Os escritores estariam buscando, por meio dos signos, escrever em relação aos sentimentos, indignações, angústias que estão neles e ao seu redor. Buscam também “produzir alguma coerência e continuidade e, através disso, exercer algum controle sobre os sentimentos, as contradições e os destinos” (JOHNSON, 2004, p. 94).

 

Essa constatação de Johnson nos faz perceber que a Literatura não é uma produção de signos asséptica ou neutra.
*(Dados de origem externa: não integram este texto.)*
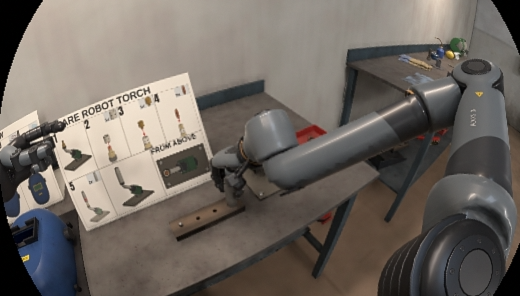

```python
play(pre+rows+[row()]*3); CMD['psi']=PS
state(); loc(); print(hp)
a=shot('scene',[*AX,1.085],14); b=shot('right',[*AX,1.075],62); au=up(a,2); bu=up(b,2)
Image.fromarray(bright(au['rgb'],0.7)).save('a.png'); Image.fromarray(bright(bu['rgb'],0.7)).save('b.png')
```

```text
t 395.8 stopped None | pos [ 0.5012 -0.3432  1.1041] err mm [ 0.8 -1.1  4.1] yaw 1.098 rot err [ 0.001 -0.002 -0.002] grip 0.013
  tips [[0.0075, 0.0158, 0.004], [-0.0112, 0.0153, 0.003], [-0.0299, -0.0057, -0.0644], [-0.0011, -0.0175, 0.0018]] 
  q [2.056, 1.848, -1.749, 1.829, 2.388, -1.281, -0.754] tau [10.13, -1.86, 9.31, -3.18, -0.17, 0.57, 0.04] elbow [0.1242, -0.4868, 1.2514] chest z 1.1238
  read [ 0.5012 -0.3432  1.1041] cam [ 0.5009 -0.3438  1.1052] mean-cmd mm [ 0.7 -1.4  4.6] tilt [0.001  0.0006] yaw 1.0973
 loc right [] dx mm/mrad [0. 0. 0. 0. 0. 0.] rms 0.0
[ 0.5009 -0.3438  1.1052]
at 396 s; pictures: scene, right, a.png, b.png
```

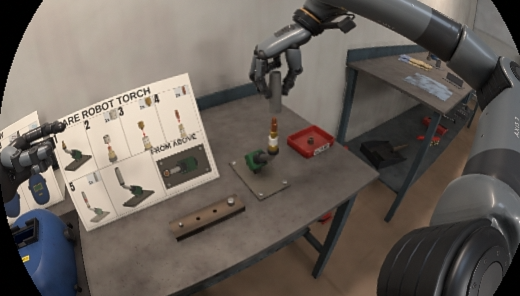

Ao contrário, propugna por novas formas de ser, de existir e estar no mundo e, nesse sentido, seu diálogo com a Política enquanto campo de conhecimento e de prática estabelece uma relação cheia de sentidos e novas possibilidades, que a pesquisa acadêmica se propõe, de tempos em tempos, a colocar em relevância, alcançando uma transformadora efervescência de práticas e ideias no seio das culturas.

 

Referências

 

BARTHES, Roland. Crítica e verdade. Tradução Leyla Perrone-Moisés. São Paulo: Perspectiva, 2007.

JOHNSON, Richard. O que é, afinal, estudos culturais? In: SILVA, Tomaz Tadeu da. O que é, afinal, estudos culturais? 3. ed. Belo Horizonte: Autêntica, 2004, p. 7-132.